Warp Point Junction: Warp Point Junctions are a rare(1% chance) occurance among warp points. Focused on a subspace tear, cosmic string, quantum filament, or some other massive gravity structure, these warp points are usually located in deep space(always 30LM from a star). Usually associated with a binary star systems, Warp Point Junctions are different from Warp Point Nexus’ in three fundamental ways:

1) Their epicenters(2-5 WPs) are all located within 30 tactical hexes of one another,

2) They are always one type of warp point(ie all Type 10 or all Type 11, etc),

3) They are never Type 7, 8, or 9 warp points.
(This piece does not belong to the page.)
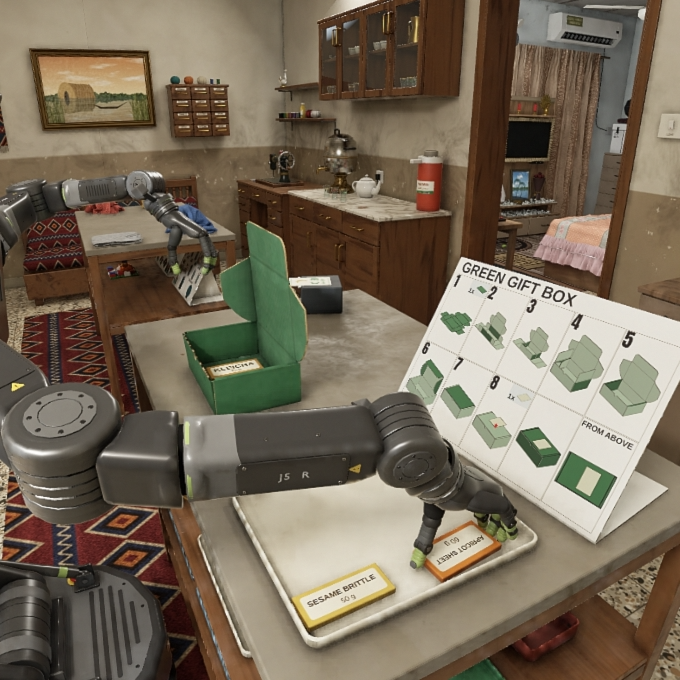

Trinary Star Systems: A rare star system, there are two types of Trinary stars:

Type A(01-60%): Central star with two other stars orbiting it, one at:

01-25%           50 LM

26-50%           150LM            +an additional 2d10x2 LM

51-00%           250LM

and one star at 700LM(usually a red dwarf star-70% chance, or red star-30%).

                                                OR

Type B(61-90%): Two stars orbiting each other and one star at 2,400LM from Component A and three radians clockwise from bearing of Component B. It takes 4 StMP to travel to or from Component C from either A or B or the warp points. The third star is always a red dwarf.

                                                OR

Type C(91-00%): A primary star with two companion stars(90% Red Dwarfs, 10% Brown Dwarf).

Warden Diamond: In totally terraformed systems, unique planetary orbits can be set up, moving T-worlds to equidistant orbits around their parent star. All of the T-worlds share the same orbit, at equidistant spaces between each other. usually 1d4 worlds. VERY high tech level!

Waterworlds(WW): All HI 10 T worlds are automatically Waterworlds, able to support only 1,200 PU on the entire planet. These residents live on floating pads and stilt cities(Ind1-2) or Arcologies(TL1). Underwater Colonies(UCol) can be built however, increasing the PU by an additional 1,200(20 UCol per facing). Waterworlds are usually protected by orbital bases and asteroid fortresses because PDCs cannot be built on the surface of the planet. These planets are perfect for aquatic races(full PU) like the Chalderescol(a huge crocodile-like race) or the Flouwen(deep-sea gel forms).

White Dwarves: These are ancient stars, at the end of their life cycles, and are the most common star in our galaxy. Although very small, they have the mass of half of Sol’s. They are practically invisible on an interstellar scale and account for up to half of a galaxy’s ‘dark matter’. White Dwarf stars were thought to look red, but they actually appear blue. With a average temperature of 3,500 kelvins(5,800 degrees F), they are definitely on the cool side for a star. Our Milky Way has about 150 billion old white dwarves.